疏風止痛とは

概要

疏風止痛(そふうしつう)とは、 風邪(ふうじゃ)を疏散して経絡の気血の流れを回復させ、疼痛を軽減する治法である。 外風は「百病の長」とされ、侵入が速く、変化が多く、遊走性の疼痛を引き起こす。 風邪が皮膚・筋肉・経絡に侵入すると、気血の流れが阻滞して頭痛・項背痛・関節痛・肢体痛などが生じる。 疏風止痛法は、これらの症状に対して風を祛して通絡し、痛みを和らげることを目的とする。

主に外感の風邪による急性の疼痛や、遊走性・発作性の痛みに適応する。



主な作用

  • 疏風外風を除去し、経絡を通して疼痛を軽減する。
  • 通絡風邪による気血の阻滞を除き、経脈の流通を促す。
  • 止痛頭痛・関節痛・肢体痛などの疼痛を緩和する。
  • 解表表分の風邪を散らして発病初期の症状を除く。

特に「痛みが移動する」「風に当たると悪化する」「上半身の疼痛が中心」などの特徴をもつ痛みに用いられる。



主な適応症状

  • 頭痛・項背痛・肩こり
  • 関節痛・肢体痛(遊走性)
  • 風寒・風湿による痺証(しびしょう)
  • 顔面神経痛・偏頭痛
  • 風邪による悪寒・発熱・身体の重だるさ
  • 舌苔薄白、脈浮または弦

これらは主に、風邪が経絡を阻滞して気血が巡らず、疼痛が生じるために起こる。



主な病機と治法方向

  • 外風侵襲 → 経絡不通 → 疼痛発生。
  • 風寒阻滞:疏風散寒・通絡止痛(例:川芎茶調散)。
  • 風湿痺阻:疏風除湿・通絡止痛(例:羌活勝湿湯)。
  • 風熱上攻:疏風清熱・止痛(例:荊芥連翹湯・銀翹散)。

風が主体の痛みでは疏風薬(防風・荊芥・川芎など)を中心に構成し、 寒・湿・熱の邪が加わる場合はそれぞれに応じた薬味を加減する。



代表的な方剤

  • 川芎茶調散(せんきゅうちゃちょうさん):疏風止痛・解表。
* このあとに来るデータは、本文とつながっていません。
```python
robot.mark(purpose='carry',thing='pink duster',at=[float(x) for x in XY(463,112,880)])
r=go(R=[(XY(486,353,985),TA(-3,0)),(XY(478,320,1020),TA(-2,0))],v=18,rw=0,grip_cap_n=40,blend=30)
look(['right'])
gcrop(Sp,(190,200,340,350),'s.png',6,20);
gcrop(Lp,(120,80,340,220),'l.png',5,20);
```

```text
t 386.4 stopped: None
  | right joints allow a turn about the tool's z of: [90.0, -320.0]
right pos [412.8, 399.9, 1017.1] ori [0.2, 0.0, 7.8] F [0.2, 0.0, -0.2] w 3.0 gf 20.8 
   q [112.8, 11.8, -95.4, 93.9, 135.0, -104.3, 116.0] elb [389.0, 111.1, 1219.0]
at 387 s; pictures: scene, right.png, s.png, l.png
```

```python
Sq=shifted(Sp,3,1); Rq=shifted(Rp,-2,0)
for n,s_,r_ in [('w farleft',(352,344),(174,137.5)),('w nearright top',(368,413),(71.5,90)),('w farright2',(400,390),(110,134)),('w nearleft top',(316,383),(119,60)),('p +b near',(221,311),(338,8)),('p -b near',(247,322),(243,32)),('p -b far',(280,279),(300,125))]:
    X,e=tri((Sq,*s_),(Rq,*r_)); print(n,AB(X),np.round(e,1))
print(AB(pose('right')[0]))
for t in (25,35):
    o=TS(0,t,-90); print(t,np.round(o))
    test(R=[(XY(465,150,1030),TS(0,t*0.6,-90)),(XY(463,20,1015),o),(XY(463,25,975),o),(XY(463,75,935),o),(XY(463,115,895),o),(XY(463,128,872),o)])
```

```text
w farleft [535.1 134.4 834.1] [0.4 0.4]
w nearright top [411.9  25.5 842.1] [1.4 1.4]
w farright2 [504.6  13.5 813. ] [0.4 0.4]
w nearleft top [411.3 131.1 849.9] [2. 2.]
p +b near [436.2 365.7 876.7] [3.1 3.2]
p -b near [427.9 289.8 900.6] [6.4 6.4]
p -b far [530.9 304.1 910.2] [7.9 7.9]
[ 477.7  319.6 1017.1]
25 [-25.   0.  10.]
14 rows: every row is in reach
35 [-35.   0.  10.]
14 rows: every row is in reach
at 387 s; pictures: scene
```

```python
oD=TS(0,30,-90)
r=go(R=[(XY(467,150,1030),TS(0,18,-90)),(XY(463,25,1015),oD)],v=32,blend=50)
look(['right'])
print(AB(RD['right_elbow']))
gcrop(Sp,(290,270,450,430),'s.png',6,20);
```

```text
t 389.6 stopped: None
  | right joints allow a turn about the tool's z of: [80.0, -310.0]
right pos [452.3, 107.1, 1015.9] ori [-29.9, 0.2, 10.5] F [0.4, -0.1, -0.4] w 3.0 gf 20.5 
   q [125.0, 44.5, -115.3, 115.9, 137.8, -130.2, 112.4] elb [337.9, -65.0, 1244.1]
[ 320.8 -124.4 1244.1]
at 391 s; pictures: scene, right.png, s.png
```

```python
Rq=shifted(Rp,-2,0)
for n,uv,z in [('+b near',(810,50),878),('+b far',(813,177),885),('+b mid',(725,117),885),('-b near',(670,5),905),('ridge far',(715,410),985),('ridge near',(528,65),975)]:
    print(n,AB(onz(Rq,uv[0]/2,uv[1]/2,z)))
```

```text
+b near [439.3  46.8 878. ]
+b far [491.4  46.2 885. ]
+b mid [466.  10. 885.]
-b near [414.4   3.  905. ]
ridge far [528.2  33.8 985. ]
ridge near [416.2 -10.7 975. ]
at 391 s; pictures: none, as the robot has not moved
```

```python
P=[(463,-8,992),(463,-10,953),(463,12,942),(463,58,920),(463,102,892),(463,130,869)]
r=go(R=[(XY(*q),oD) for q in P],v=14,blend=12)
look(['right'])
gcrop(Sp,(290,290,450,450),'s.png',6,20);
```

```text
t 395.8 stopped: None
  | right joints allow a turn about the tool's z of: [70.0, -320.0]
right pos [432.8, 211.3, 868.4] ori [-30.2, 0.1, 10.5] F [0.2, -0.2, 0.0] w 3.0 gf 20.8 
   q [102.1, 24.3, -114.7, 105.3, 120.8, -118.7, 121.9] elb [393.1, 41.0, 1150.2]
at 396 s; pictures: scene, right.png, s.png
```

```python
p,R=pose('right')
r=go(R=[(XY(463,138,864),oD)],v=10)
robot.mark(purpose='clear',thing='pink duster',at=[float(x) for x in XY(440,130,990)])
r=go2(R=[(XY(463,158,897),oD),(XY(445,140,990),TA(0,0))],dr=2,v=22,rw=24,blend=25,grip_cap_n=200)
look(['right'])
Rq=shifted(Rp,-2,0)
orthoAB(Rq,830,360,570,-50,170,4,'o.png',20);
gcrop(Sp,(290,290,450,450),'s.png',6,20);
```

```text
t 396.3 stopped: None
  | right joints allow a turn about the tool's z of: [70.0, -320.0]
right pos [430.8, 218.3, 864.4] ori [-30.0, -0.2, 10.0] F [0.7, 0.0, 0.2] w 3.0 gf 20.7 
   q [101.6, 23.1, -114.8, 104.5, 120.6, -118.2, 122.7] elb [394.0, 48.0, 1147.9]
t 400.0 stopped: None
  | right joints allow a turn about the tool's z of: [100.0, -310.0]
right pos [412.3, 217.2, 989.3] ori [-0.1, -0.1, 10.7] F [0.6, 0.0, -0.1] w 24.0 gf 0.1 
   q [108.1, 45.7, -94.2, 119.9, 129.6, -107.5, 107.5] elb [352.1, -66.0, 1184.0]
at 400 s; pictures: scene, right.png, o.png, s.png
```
外感頭痛の代表方。
  • 羌活勝湿湯(きょうかつしょうしつとう):祛風除湿・通絡止痛。肩背・関節痛に。
  • 九味羌活湯(くみきょうかつとう):疏風解表・除湿止痛。風寒湿邪による身体痛に。
  • 蒼耳散(そうじさん):祛風通竅・止痛。鼻づまり・頭痛などの風邪上攻に。
  • 荊芥連翹湯(けいがいれんぎょうとう):疏風清熱・解毒止痛。風熱頭痛や咽喉痛に。


臨床応用のポイント

  • 遊走性・変動性の疼痛は「風」を主とする。疏風薬を主体とする。
  • 冷えを伴えば温散薬(桂枝・細辛など)を、湿を伴えば燥湿薬(蒼朮・防已など)を併用する。
  • 慢性痛や虚弱体質では、疏風止痛とともに補気・養血薬を加えて気血を充実させる。
  • 外感の急性疼痛では、早期に風邪を去ることで痛みの慢性化を防ぐ。
  • 上半身(頭・頸・肩など)の痛みには、川芎・白芷・荊芥などを多用する。


まとめ

疏風止痛法は、外風によって経絡が阻滞して起こる疼痛を除く治法であり、 主として遊走性・発作性・風により悪化する痛みに用いられる。 代表方剤には川芎茶調散・羌活勝湿湯・九味羌活湯などがあり、 風寒・風湿・風熱による頭痛・関節痛・肩背痛などに応用される。 疏風によって通絡し、止痛することが本法の中心的意義である。